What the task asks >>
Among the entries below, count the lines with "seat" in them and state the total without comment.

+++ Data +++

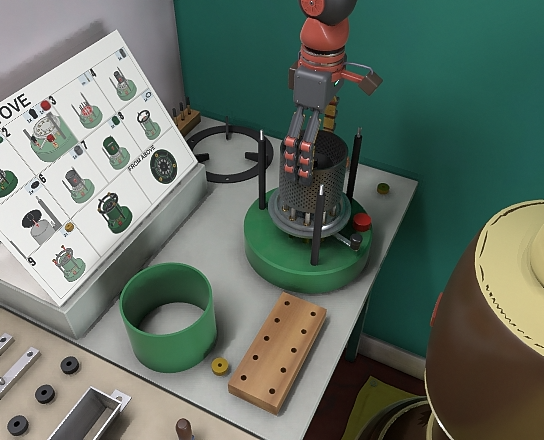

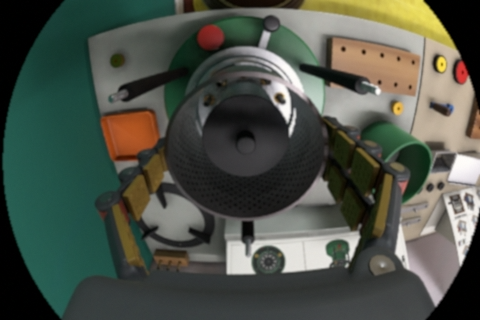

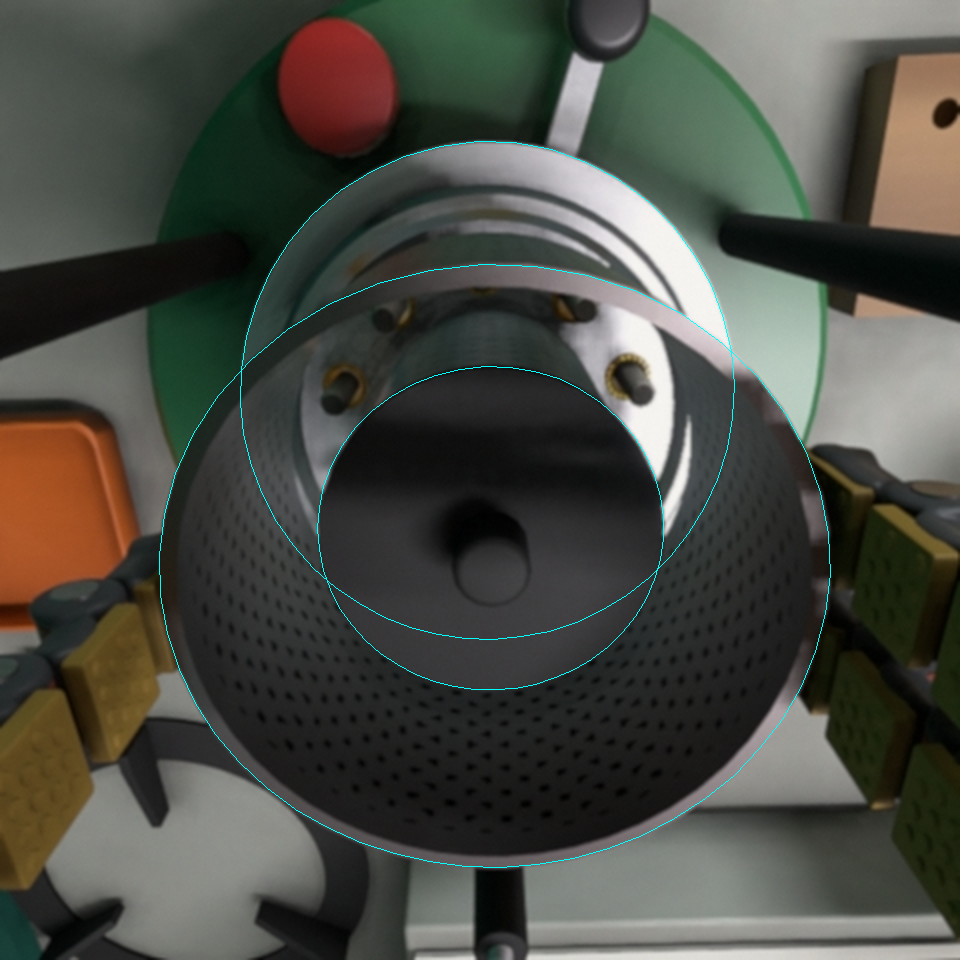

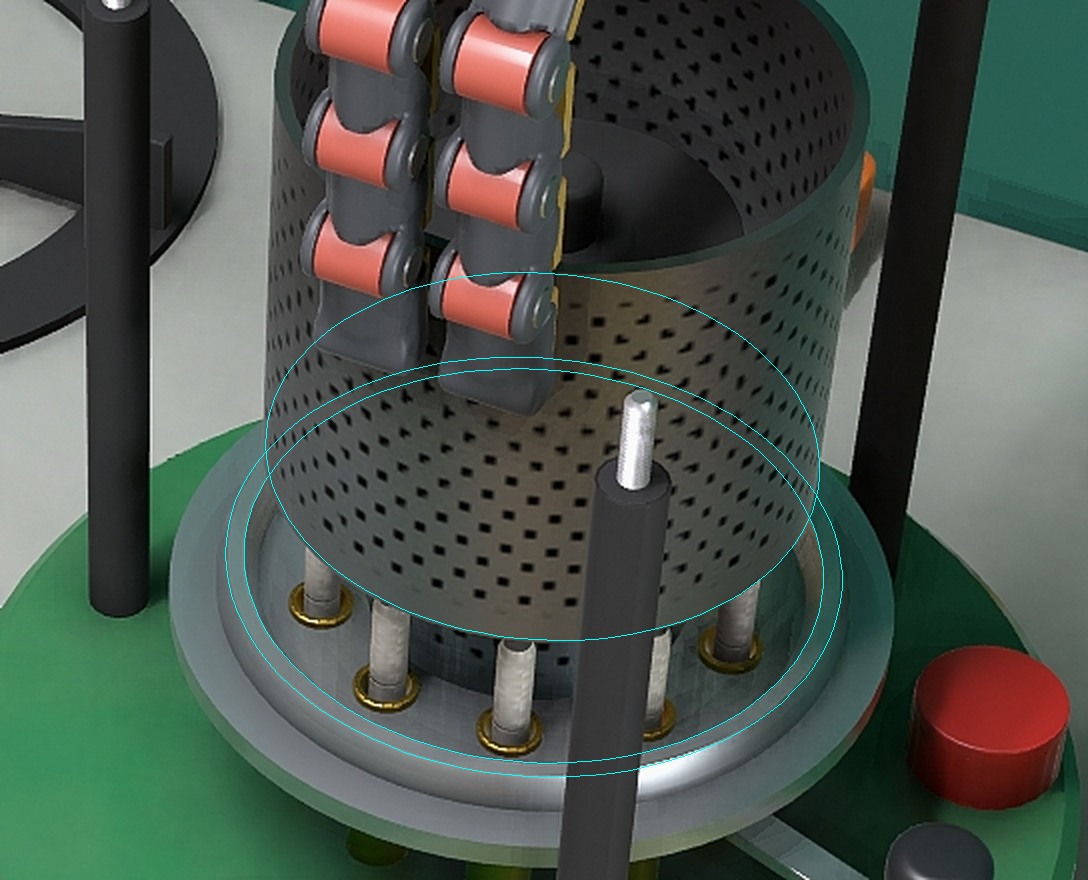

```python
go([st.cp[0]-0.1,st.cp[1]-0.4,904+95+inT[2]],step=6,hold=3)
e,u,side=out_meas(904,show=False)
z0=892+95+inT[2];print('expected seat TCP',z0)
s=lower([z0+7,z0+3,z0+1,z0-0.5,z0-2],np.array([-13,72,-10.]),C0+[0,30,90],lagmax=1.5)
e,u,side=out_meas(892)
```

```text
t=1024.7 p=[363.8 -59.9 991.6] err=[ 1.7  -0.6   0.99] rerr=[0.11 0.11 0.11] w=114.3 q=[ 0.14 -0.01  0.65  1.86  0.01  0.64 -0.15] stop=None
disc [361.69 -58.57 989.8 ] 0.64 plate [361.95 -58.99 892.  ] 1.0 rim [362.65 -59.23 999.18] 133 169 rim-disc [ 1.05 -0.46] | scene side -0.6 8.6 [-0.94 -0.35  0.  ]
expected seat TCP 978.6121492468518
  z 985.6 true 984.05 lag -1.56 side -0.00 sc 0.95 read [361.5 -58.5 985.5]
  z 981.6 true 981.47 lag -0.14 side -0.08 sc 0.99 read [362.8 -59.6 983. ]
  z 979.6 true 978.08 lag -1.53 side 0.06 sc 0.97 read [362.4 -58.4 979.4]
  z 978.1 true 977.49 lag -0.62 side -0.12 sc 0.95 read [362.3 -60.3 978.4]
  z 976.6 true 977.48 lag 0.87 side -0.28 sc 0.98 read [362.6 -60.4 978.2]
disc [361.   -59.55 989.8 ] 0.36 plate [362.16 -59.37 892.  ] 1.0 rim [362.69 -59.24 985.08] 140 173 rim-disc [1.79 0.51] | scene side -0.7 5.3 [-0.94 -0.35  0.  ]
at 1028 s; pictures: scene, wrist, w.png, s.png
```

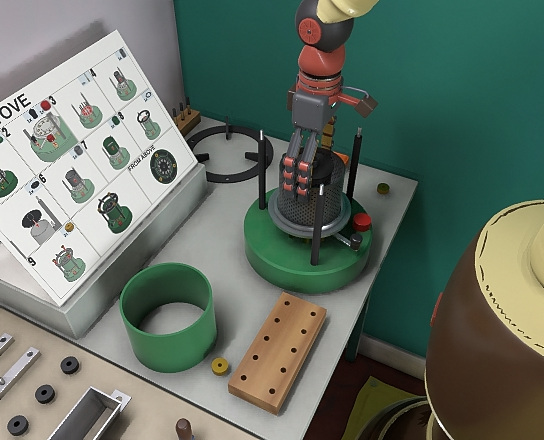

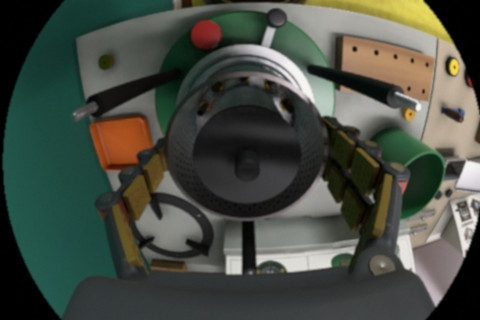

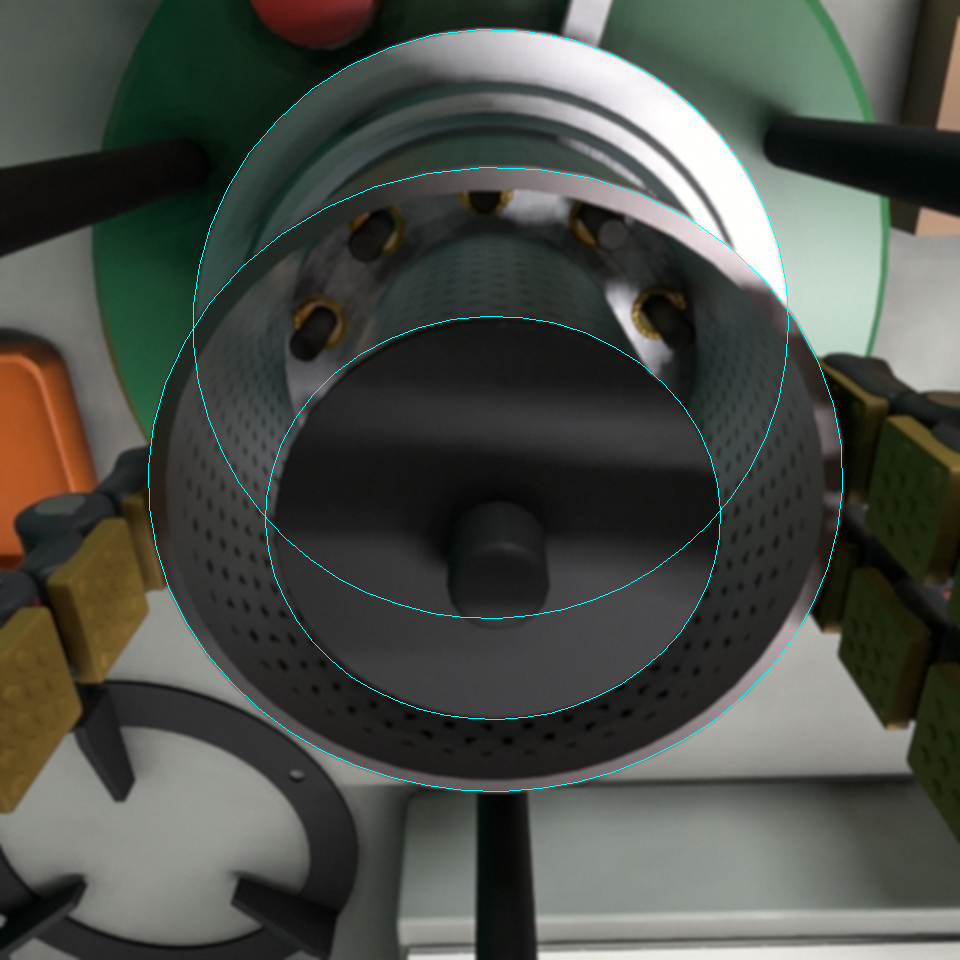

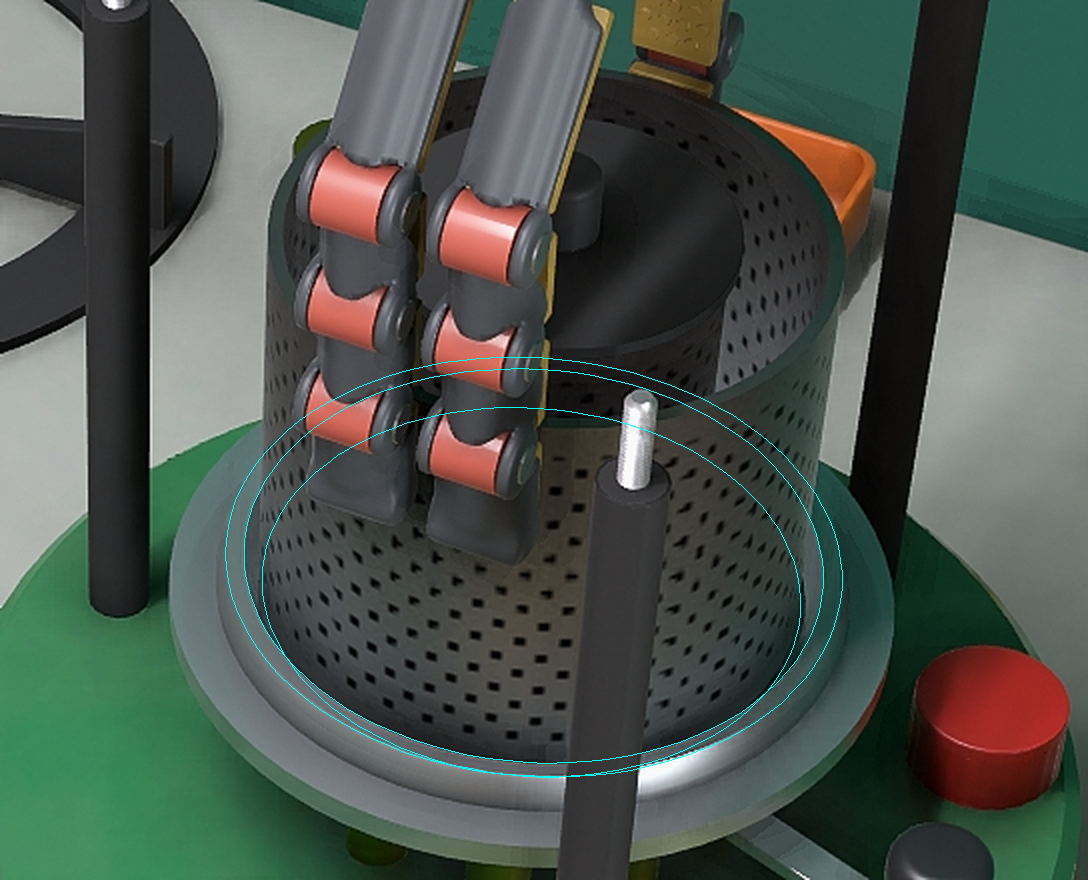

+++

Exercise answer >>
2